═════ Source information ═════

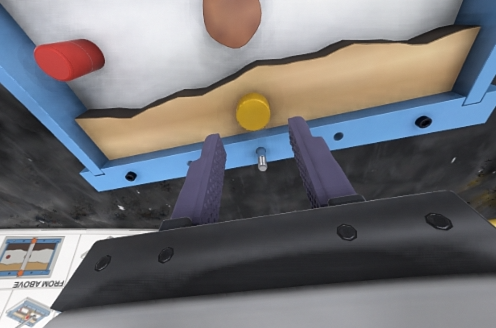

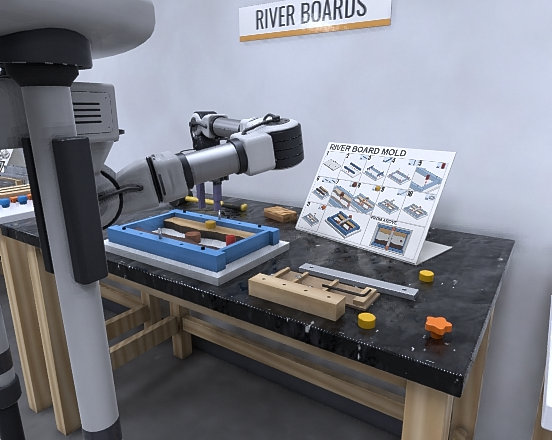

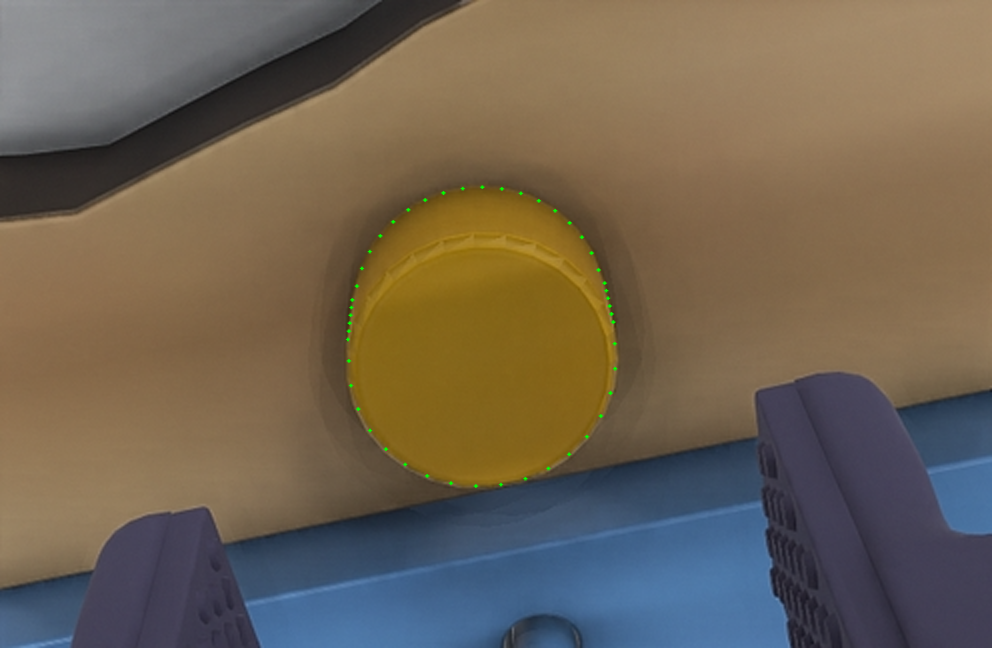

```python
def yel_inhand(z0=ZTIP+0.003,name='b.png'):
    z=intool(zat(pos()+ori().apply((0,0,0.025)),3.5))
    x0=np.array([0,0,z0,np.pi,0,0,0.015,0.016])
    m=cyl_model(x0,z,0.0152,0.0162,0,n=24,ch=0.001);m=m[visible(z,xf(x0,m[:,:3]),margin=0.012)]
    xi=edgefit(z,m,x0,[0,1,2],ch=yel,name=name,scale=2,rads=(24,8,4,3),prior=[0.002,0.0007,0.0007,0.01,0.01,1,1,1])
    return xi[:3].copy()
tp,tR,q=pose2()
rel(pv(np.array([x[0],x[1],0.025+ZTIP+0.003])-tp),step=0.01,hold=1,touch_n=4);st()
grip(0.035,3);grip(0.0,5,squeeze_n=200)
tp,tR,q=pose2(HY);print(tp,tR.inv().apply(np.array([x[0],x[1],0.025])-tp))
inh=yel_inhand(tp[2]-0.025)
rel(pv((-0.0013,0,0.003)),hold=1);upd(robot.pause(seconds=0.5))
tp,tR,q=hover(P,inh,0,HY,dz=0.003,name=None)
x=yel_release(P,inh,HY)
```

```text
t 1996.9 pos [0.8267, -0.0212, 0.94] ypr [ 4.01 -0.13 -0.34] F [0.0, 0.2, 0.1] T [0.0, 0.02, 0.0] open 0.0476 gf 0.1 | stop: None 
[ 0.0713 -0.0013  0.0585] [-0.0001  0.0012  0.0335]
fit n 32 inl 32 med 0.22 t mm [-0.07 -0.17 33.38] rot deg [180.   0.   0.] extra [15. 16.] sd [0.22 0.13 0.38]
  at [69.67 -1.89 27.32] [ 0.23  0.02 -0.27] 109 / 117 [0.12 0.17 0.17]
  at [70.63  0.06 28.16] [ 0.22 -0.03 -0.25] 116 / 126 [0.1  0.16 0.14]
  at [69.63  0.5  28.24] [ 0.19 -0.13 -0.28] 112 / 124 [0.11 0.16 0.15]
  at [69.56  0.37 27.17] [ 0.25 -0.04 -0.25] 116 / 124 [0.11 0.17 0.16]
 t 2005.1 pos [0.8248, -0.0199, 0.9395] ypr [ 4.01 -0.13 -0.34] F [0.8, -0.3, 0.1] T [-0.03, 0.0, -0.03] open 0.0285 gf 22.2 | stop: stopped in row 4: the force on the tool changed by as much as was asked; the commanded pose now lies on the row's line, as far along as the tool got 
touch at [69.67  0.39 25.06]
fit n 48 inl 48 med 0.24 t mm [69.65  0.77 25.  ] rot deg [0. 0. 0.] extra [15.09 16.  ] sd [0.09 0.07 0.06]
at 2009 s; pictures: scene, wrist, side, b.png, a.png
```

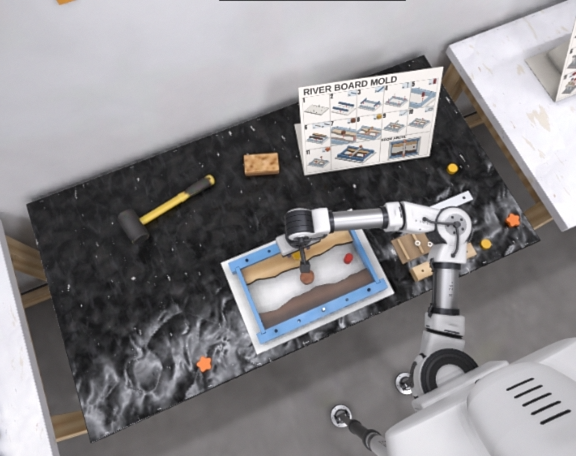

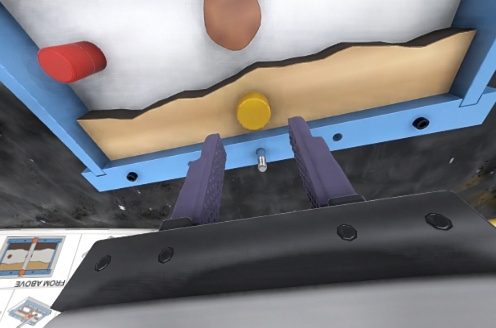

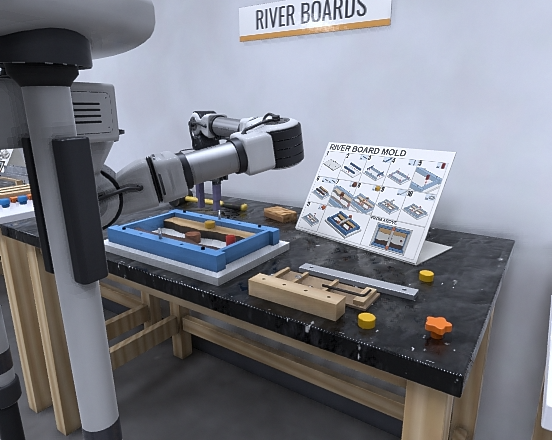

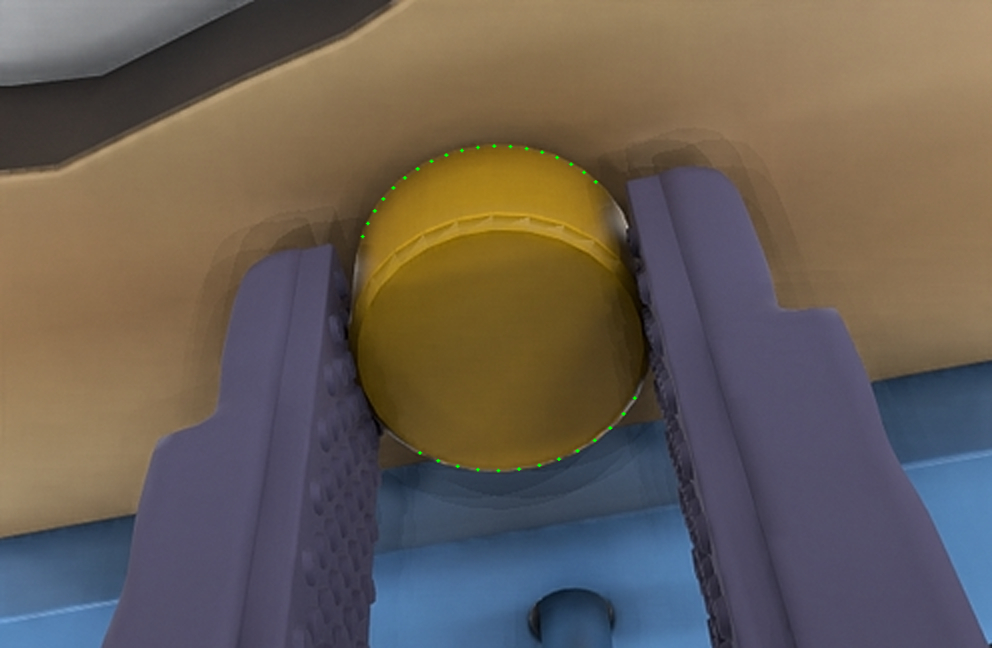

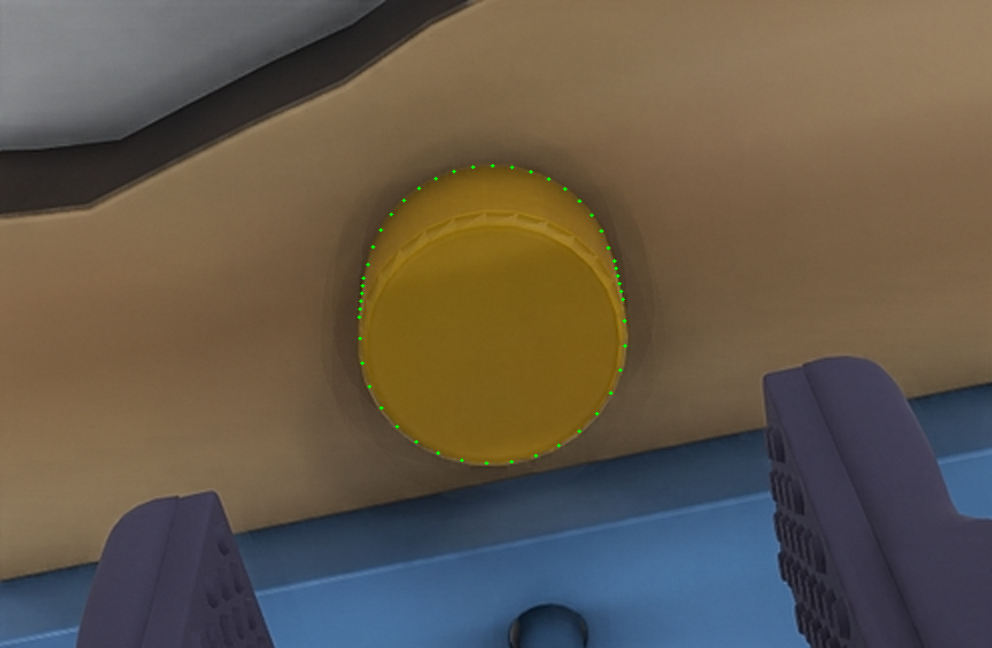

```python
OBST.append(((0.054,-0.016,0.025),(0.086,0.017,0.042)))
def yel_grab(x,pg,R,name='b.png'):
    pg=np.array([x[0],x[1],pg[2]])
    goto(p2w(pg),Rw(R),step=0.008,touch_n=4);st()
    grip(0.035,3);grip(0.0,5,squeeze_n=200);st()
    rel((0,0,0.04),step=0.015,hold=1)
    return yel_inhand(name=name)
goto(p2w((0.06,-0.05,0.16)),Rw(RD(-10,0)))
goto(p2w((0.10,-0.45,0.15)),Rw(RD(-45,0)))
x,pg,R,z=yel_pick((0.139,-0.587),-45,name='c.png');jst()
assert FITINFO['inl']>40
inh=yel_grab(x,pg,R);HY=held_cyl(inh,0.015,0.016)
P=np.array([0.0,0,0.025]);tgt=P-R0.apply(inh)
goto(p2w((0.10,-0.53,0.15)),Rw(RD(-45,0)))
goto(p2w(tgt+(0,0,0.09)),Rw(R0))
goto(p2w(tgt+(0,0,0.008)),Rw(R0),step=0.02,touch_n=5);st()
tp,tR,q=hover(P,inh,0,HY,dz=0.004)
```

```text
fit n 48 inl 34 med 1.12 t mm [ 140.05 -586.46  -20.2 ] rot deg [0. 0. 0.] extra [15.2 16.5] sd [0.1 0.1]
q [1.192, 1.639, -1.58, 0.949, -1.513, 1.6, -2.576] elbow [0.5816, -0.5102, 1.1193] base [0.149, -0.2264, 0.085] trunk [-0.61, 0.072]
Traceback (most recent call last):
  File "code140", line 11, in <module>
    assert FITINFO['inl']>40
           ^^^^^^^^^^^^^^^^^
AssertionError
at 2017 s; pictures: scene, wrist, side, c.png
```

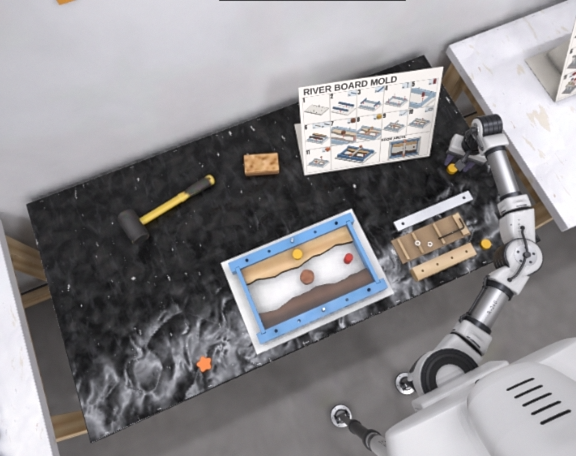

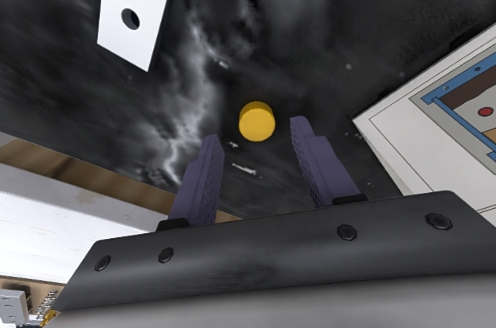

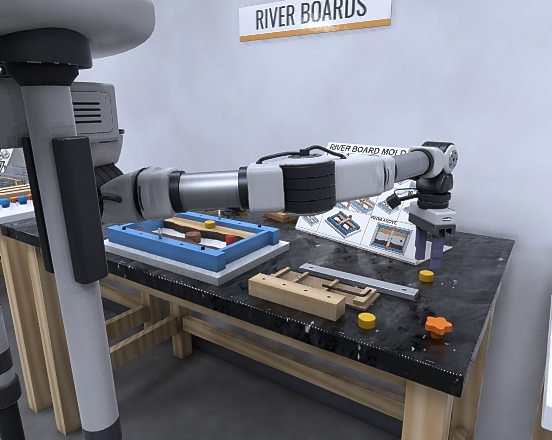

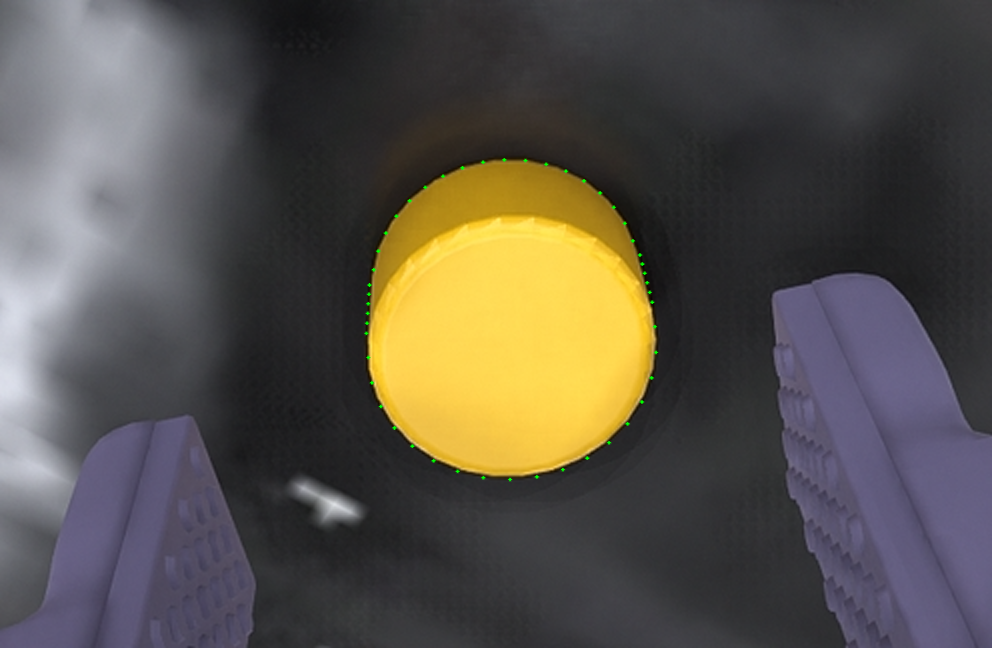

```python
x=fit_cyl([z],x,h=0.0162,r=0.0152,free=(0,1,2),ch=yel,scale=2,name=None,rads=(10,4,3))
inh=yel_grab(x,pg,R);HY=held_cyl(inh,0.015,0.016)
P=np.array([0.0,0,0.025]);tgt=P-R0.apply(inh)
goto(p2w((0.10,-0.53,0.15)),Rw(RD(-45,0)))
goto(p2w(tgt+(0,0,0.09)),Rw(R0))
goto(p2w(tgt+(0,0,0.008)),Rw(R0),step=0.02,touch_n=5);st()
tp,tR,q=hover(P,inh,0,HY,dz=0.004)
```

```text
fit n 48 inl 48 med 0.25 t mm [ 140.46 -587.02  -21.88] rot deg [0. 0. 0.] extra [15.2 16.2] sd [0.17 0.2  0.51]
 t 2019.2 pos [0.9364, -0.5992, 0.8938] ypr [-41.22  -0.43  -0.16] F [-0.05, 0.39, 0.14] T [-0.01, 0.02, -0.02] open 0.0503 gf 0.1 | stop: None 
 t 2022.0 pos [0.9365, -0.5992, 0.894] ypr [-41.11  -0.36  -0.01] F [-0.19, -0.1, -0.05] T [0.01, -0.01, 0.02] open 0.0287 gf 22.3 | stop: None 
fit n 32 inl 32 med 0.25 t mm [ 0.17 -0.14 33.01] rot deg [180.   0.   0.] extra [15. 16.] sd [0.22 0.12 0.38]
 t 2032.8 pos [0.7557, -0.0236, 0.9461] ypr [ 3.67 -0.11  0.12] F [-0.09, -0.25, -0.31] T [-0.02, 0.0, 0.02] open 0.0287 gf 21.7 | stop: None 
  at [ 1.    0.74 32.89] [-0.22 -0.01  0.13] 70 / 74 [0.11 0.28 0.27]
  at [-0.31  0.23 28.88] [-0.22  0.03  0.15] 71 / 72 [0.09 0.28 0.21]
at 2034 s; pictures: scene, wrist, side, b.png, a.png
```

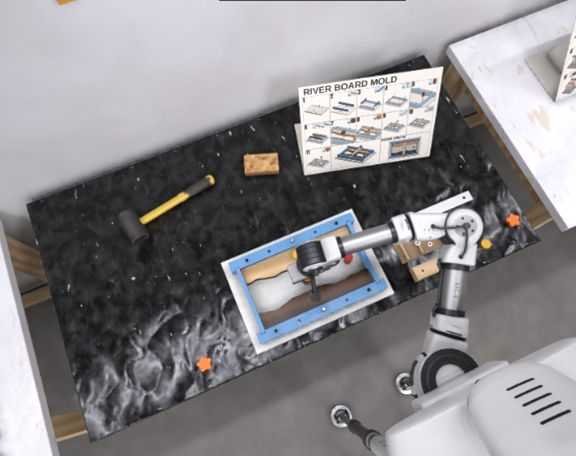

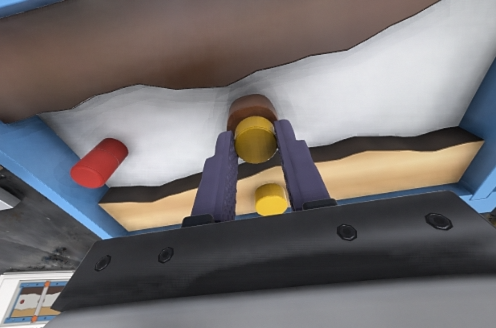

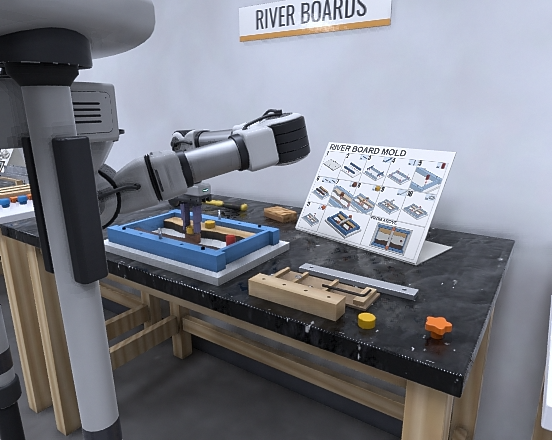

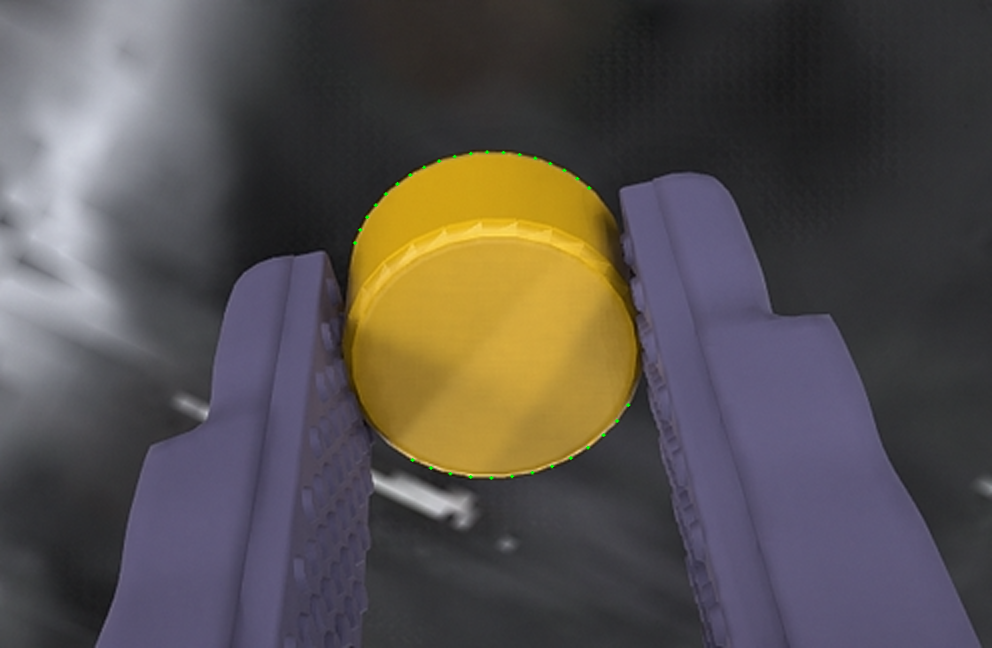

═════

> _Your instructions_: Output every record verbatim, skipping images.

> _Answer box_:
```python
def yel_inhand(z0=ZTIP+0.003,name='b.png'):
    z=intool(zat(pos()+ori().apply((0,0,0.025)),3.5))
    x0=np.array([0,0,z0,np.pi,0,0,0.015,0.016])
    m=cyl_model(x0,z,0.0152,0.0162,0,n=24,ch=0.001);m=m[visible(z,xf(x0,m[:,:3]),margin=0.012)]
    xi=edgefit(z,m,x0,[0,1,2],ch=yel,name=name,scale=2,rads=(24,8,4,3),prior=[0.002,0.0007,0.0007,0.01,0.01,1,1,1])
    return xi[:3].copy()
tp,tR,q=pose2()
rel(pv(np.array([x[0],x[1],0.025+ZTIP+0.003])-tp),step=0.01,hold=1,touch_n=4);st()
grip(0.035,3);grip(0.0,5,squeeze_n=200)
tp,tR,q=pose2(HY);print(tp,tR.inv().apply(np.array([x[0],x[1],0.025])-tp))
inh=yel_inhand(tp[2]-0.025)
rel(pv((-0.0013,0,0.003)),hold=1);upd(robot.pause(seconds=0.5))
tp,tR,q=hover(P,inh,0,HY,dz=0.003,name=None)
x=yel_release(P,inh,HY)
```

```text
t 1996.9 pos [0.8267, -0.0212, 0.94] ypr [ 4.01 -0.13 -0.34] F [0.0, 0.2, 0.1] T [0.0, 0.02, 0.0] open 0.0476 gf 0.1 | stop: None 
[ 0.0713 -0.0013  0.0585] [-0.0001  0.0012  0.0335]
fit n 32 inl 32 med 0.22 t mm [-0.07 -0.17 33.38] rot deg [180.   0.   0.] extra [15. 16.] sd [0.22 0.13 0.38]
  at [69.67 -1.89 27.32] [ 0.23  0.02 -0.27] 109 / 117 [0.12 0.17 0.17]
  at [70.63  0.06 28.16] [ 0.22 -0.03 -0.25] 116 / 126 [0.1  0.16 0.14]
  at [69.63  0.5  28.24] [ 0.19 -0.13 -0.28] 112 / 124 [0.11 0.16 0.15]
  at [69.56  0.37 27.17] [ 0.25 -0.04 -0.25] 116 / 124 [0.11 0.17 0.16]
 t 2005.1 pos [0.8248, -0.0199, 0.9395] ypr [ 4.01 -0.13 -0.34] F [0.8, -0.3, 0.1] T [-0.03, 0.0, -0.03] open 0.0285 gf 22.2 | stop: stopped in row 4: the force on the tool changed by as much as was asked; the commanded pose now lies on the row's line, as far along as the tool got 
touch at [69.67  0.39 25.06]
fit n 48 inl 48 med 0.24 t mm [69.65  0.77 25.  ] rot deg [0. 0. 0.] extra [15.09 16.  ] sd [0.09 0.07 0.06]
at 2009 s; pictures: scene, wrist, side, b.png, a.png
```






```python
OBST.append(((0.054,-0.016,0.025),(0.086,0.017,0.042)))
def yel_grab(x,pg,R,name='b.png'):
    pg=np.array([x[0],x[1],pg[2]])
    goto(p2w(pg),Rw(R),step=0.008,touch_n=4);st()
    grip(0.035,3);grip(0.0,5,squeeze_n=200);st()
    rel((0,0,0.04),step=0.015,hold=1)
    return yel_inhand(name=name)
goto(p2w((0.06,-0.05,0.16)),Rw(RD(-10,0)))
goto(p2w((0.10,-0.45,0.15)),Rw(RD(-45,0)))
x,pg,R,z=yel_pick((0.139,-0.587),-45,name='c.png');jst()
assert FITINFO['inl']>40
inh=yel_grab(x,pg,R);HY=held_cyl(inh,0.015,0.016)
P=np.array([0.0,0,0.025]);tgt=P-R0.apply(inh)
goto(p2w((0.10,-0.53,0.15)),Rw(RD(-45,0)))
goto(p2w(tgt+(0,0,0.09)),Rw(R0))
goto(p2w(tgt+(0,0,0.008)),Rw(R0),step=0.02,touch_n=5);st()
tp,tR,q=hover(P,inh,0,HY,dz=0.004)
```

```text
fit n 48 inl 34 med 1.12 t mm [ 140.05 -586.46  -20.2 ] rot deg [0. 0. 0.] extra [15.2 16.5] sd [0.1 0.1]
q [1.192, 1.639, -1.58, 0.949, -1.513, 1.6, -2.576] elbow [0.5816, -0.5102, 1.1193] base [0.149, -0.2264, 0.085] trunk [-0.61, 0.072]
Traceback (most recent call last):
  File "code140", line 11, in <module>
    assert FITINFO['inl']>40
           ^^^^^^^^^^^^^^^^^
AssertionError
at 2017 s; pictures: scene, wrist, side, c.png
```





```python
x=fit_cyl([z],x,h=0.0162,r=0.0152,free=(0,1,2),ch=yel,scale=2,name=None,rads=(10,4,3))
inh=yel_grab(x,pg,R);HY=held_cyl(inh,0.015,0.016)
P=np.array([0.0,0,0.025]);tgt=P-R0.apply(inh)
goto(p2w((0.10,-0.53,0.15)),Rw(RD(-45,0)))
goto(p2w(tgt+(0,0,0.09)),Rw(R0))
goto(p2w(tgt+(0,0,0.008)),Rw(R0),step=0.02,touch_n=5);st()
tp,tR,q=hover(P,inh,0,HY,dz=0.004)
```

```text
fit n 48 inl 48 med 0.25 t mm [ 140.46 -587.02  -21.88] rot deg [0. 0. 0.] extra [15.2 16.2] sd [0.17 0.2  0.51]
 t 2019.2 pos [0.9364, -0.5992, 0.8938] ypr [-41.22  -0.43  -0.16] F [-0.05, 0.39, 0.14] T [-0.01, 0.02, -0.02] open 0.0503 gf 0.1 | stop: None 
 t 2022.0 pos [0.9365, -0.5992, 0.894] ypr [-41.11  -0.36  -0.01] F [-0.19, -0.1, -0.05] T [0.01, -0.01, 0.02] open 0.0287 gf 22.3 | stop: None 
fit n 32 inl 32 med 0.25 t mm [ 0.17 -0.14 33.01] rot deg [180.   0.   0.] extra [15. 16.] sd [0.22 0.12 0.38]
 t 2032.8 pos [0.7557, -0.0236, 0.9461] ypr [ 3.67 -0.11  0.12] F [-0.09, -0.25, -0.31] T [-0.02, 0.0, 0.02] open 0.0287 gf 21.7 | stop: None 
  at [ 1.    0.74 32.89] [-0.22 -0.01  0.13] 70 / 74 [0.11 0.28 0.27]
  at [-0.31  0.23 28.88] [-0.22  0.03  0.15] 71 / 72 [0.09 0.28 0.21]
at 2034 s; pictures: scene, wrist, side, b.png, a.png
```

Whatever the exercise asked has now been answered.